For now, he said, he will return to France to check in at his “other job” and spend time with his family, who may have had a harder time than he did because all they did was worry about him while he was in Gaza.
He is sure all of Rafah will soon be occupied by Israeli forces, which will be deadly for the hundreds of thousands of Palestinians there, he said.
“This world is blind,” Lahna said, dismayed that the Rafah incursion is likely to continue to occur despite warnings from the international community, which has not been able to stop Israel from committing mass atrocities, he said.
“Human rights is a joke. The United Nations is a big joke,” Lahna added.
He believes the war is as much a United States conflict as it is Israeli with the US approving an additional $17bn in aid to its top Middle East ally last month.
For Lahna, the protesting university students around the world, particularly in the US, who oppose Israel’s ongoing assault know the value of human rights.
Yet when it comes to Palestinians, he said, they are coming to realise that these values do not apply – and are increasingly becoming disillusioned with their elected officials and the state of the world.
That disillusionment is wearing on the doctor himself, but he said it has also strengthened his resolve to offer his expertise to people in warzones around the world, including Gaza.

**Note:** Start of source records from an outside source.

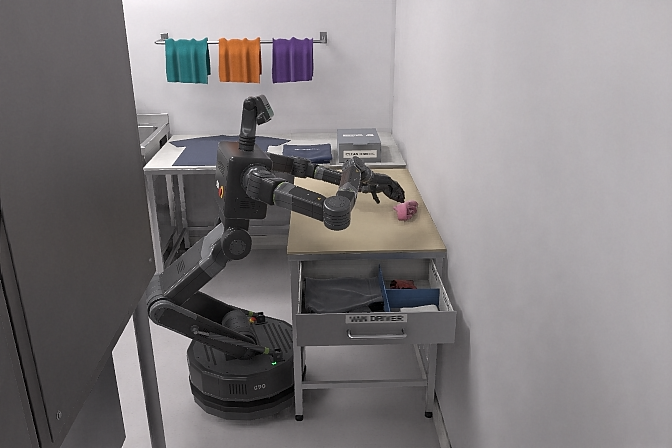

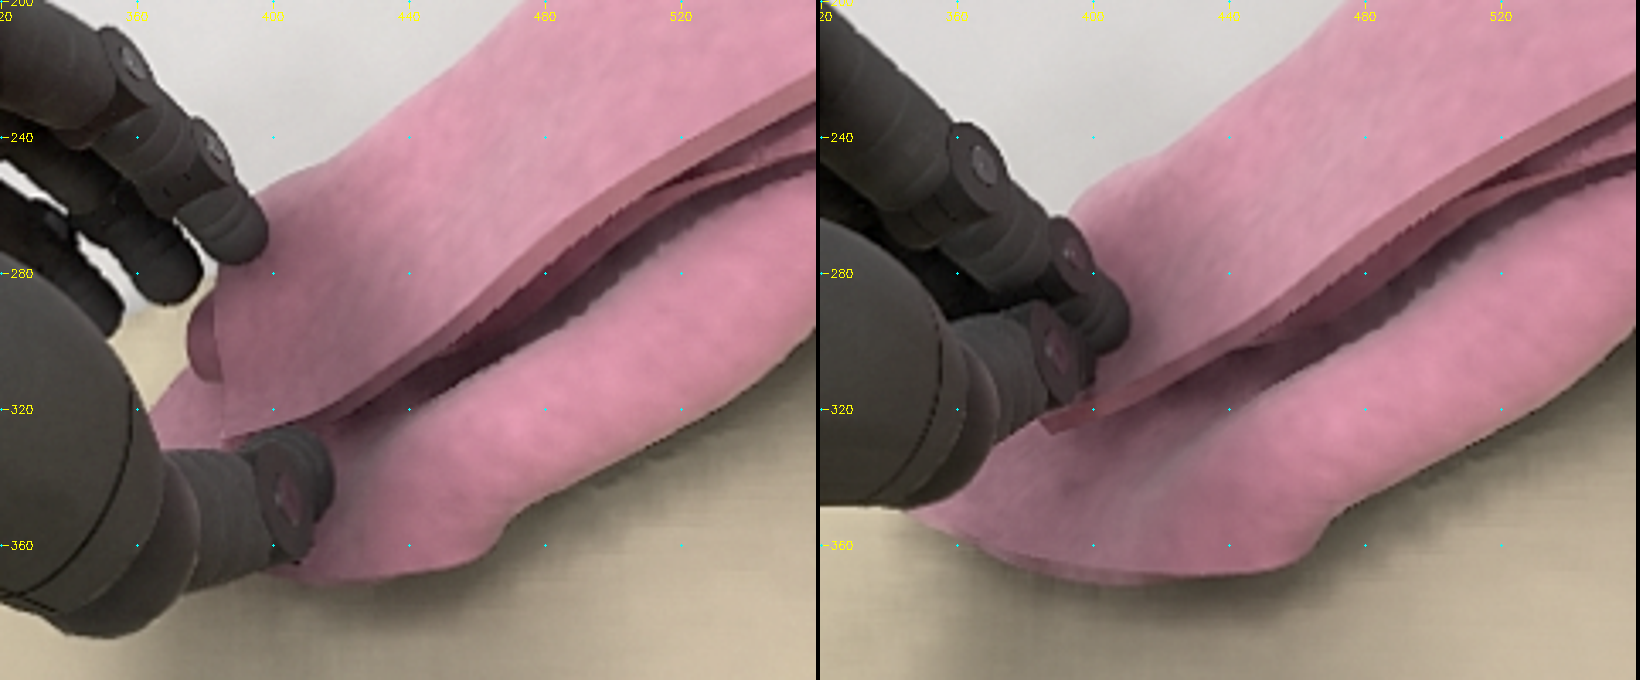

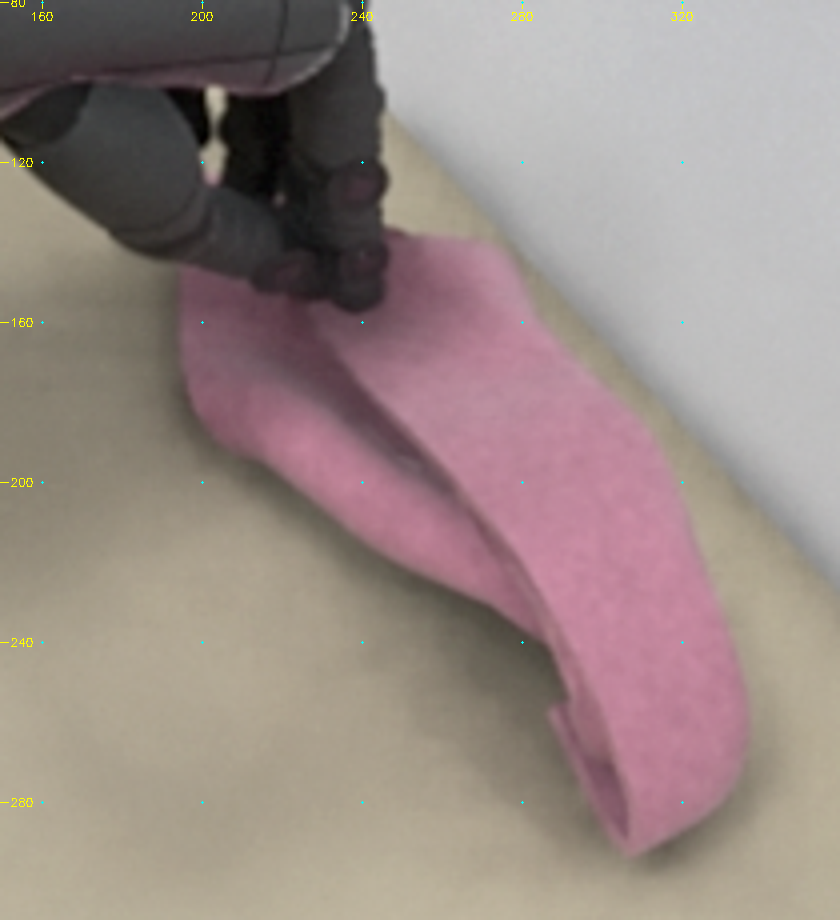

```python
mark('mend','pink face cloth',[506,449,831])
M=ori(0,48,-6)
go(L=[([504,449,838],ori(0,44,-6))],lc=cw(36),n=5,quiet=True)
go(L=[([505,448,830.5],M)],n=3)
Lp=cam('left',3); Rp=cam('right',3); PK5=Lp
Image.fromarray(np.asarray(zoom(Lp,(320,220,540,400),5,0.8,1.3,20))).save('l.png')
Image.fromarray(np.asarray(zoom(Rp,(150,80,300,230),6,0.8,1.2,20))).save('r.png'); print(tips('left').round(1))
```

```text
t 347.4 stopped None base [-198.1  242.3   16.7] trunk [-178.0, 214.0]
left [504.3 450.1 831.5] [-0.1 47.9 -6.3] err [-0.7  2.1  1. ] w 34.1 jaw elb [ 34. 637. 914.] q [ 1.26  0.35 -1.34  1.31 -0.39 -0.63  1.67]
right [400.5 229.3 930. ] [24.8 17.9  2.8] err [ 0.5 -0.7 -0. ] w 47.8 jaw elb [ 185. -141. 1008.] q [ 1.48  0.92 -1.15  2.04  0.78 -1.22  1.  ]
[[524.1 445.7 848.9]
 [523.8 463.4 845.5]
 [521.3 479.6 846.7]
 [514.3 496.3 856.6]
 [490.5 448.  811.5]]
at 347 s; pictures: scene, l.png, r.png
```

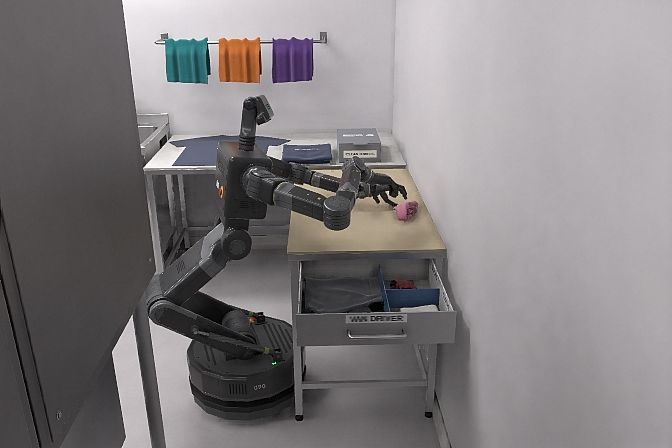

Asked if he is worried about being arrested. tortured or killed for his work in the enclave, the surgeon barely bats an eye.
He said his time to die will come one day or another and if it happens while helping the vulnerable in Gaza, then that will be the time meant for him to depart.
“I am not more precious than Palestinian people,” Lahna said. “I am a humanitarian doctor. I work. I help people. [We] doctors come in for peace. We don’t come in for war.”